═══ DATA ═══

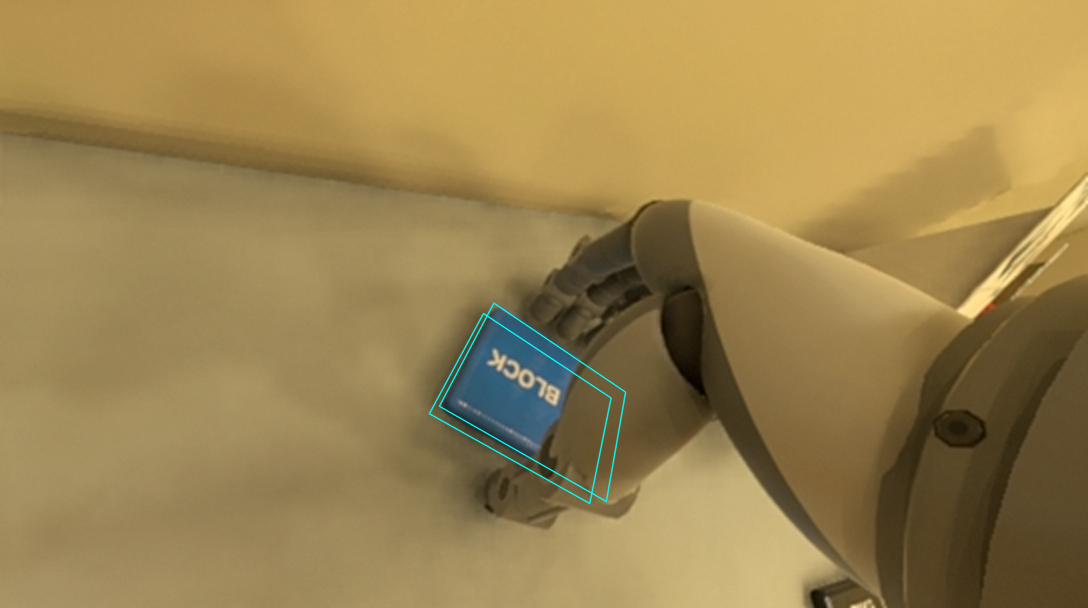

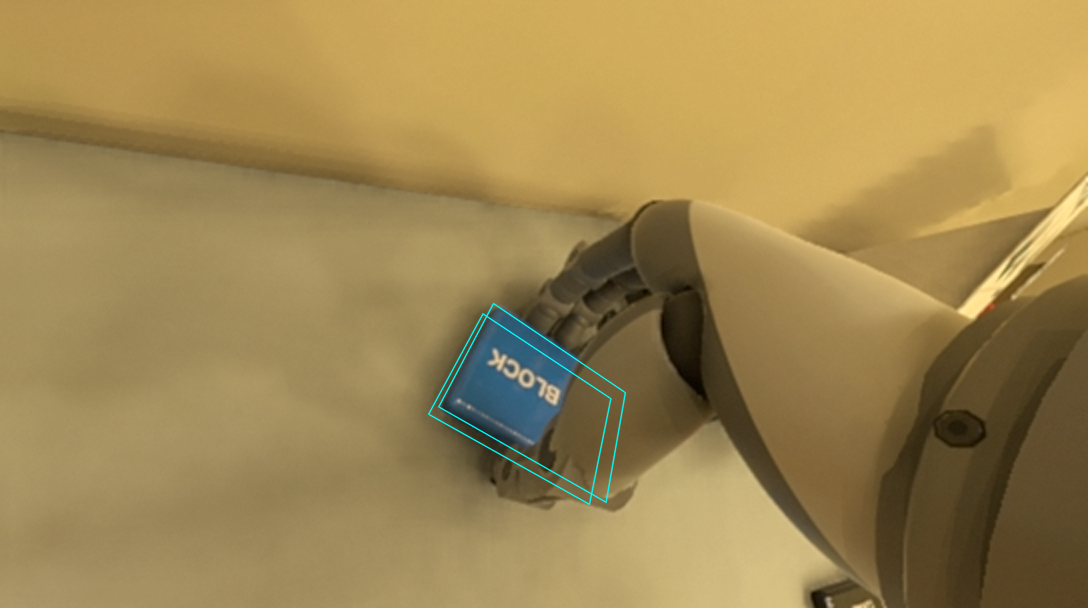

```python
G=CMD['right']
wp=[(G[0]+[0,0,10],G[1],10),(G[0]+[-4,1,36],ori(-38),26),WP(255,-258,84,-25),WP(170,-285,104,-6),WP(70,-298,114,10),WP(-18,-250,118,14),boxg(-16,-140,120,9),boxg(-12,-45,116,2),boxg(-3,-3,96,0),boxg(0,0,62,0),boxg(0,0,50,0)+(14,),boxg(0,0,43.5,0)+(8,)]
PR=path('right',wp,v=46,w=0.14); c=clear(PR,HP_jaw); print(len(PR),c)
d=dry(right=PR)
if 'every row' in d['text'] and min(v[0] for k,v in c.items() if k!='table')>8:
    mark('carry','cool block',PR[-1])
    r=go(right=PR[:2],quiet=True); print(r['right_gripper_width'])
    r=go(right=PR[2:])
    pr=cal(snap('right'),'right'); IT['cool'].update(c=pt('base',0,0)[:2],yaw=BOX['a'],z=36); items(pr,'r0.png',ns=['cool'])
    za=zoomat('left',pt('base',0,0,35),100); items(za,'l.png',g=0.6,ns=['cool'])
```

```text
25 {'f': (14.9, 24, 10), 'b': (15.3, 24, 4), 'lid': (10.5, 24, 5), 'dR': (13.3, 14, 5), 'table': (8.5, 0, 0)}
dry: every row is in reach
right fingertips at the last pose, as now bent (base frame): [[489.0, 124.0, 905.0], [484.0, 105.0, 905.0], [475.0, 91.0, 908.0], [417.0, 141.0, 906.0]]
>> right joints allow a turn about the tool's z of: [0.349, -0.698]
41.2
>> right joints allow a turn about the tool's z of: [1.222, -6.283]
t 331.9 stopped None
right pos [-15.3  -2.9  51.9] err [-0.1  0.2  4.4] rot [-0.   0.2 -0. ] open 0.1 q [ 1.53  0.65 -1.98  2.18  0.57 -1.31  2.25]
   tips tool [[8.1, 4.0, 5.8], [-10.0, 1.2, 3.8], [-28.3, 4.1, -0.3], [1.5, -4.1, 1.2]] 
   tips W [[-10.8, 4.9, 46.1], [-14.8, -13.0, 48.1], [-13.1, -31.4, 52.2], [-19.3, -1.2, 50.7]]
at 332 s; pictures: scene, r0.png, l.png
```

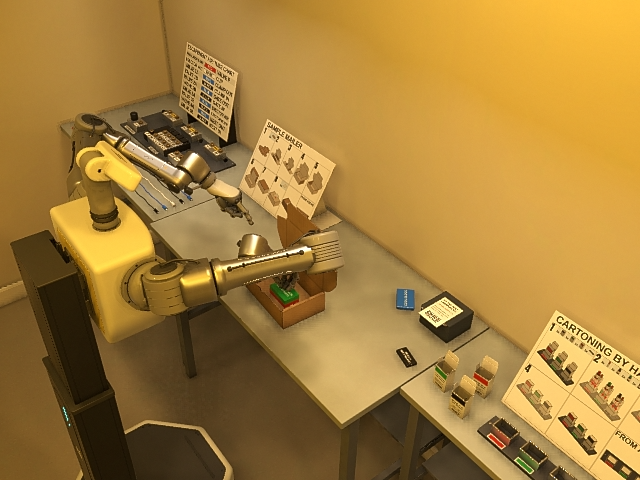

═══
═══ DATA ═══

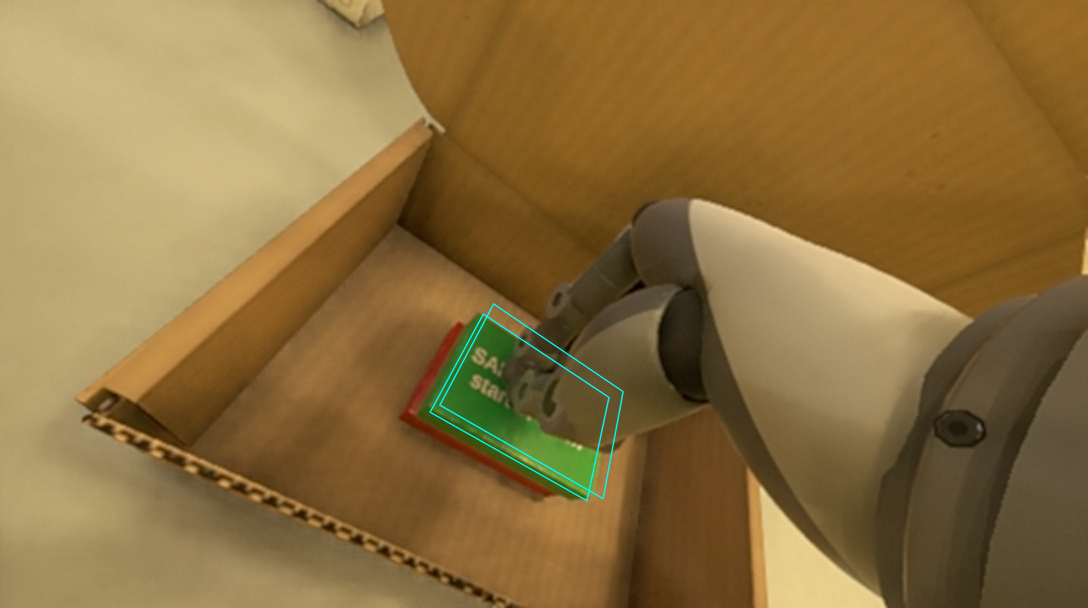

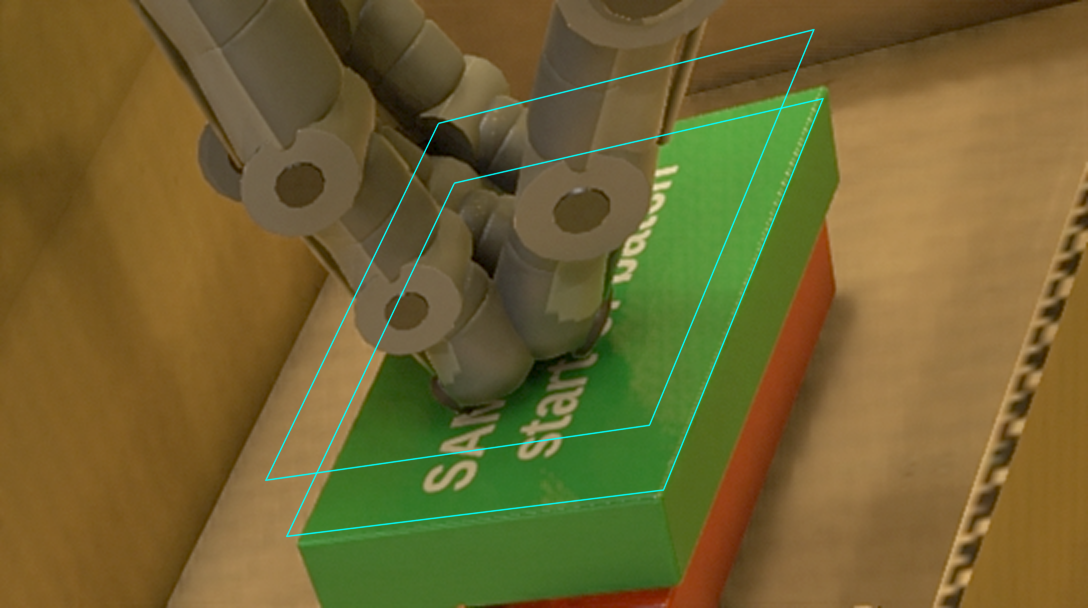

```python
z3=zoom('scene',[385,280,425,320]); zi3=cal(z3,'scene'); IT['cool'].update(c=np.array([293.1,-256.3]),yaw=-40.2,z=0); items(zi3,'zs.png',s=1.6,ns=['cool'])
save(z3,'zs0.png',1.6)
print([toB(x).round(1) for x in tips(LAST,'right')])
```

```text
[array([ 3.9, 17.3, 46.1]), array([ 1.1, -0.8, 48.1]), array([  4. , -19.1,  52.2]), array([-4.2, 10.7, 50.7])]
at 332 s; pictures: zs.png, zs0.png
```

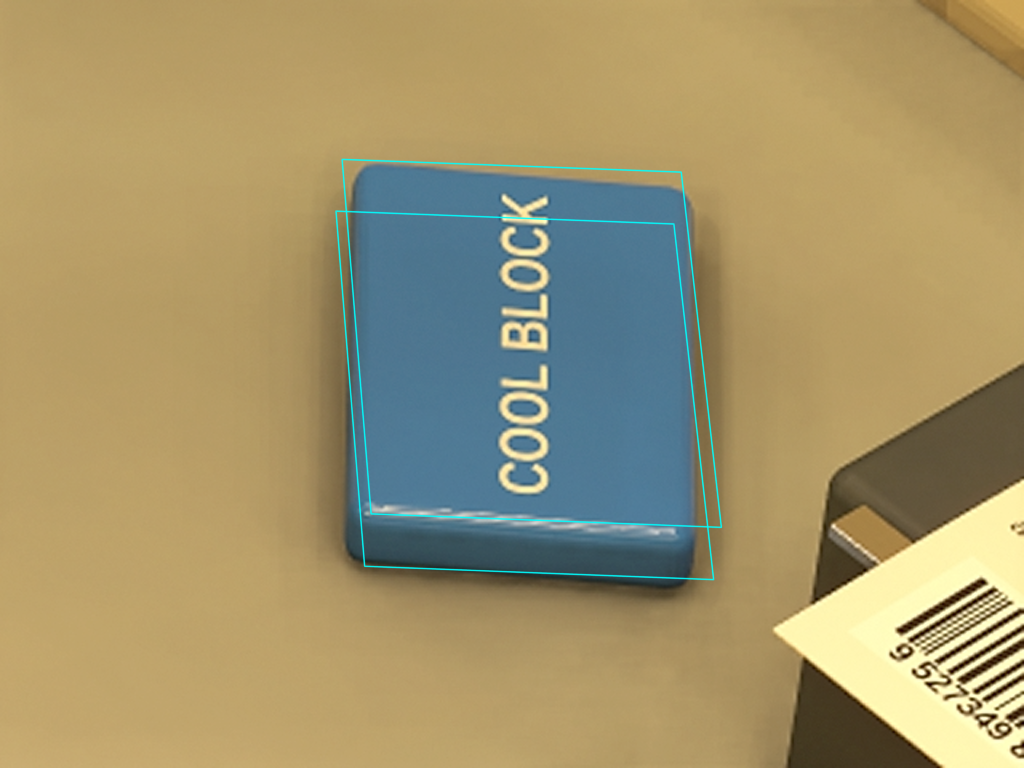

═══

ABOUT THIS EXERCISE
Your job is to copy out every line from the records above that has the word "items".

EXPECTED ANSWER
if 'every row' in d['text'] and min(v[0] for k,v in c.items() if k!='table')>8:
    pr=cal(snap('right'),'right'); IT['cool'].update(c=pt('base',0,0)[:2],yaw=BOX['a'],z=36); items(pr,'r0.png',ns=['cool'])
    za=zoomat('left',pt('base',0,0,35),100); items(za,'l.png',g=0.6,ns=['cool'])
z3=zoom('scene',[385,280,425,320]); zi3=cal(z3,'scene'); IT['cool'].update(c=np.array([293.1,-256.3]),yaw=-40.2,z=0); items(zi3,'zs.png',s=1.6,ns=['cool'])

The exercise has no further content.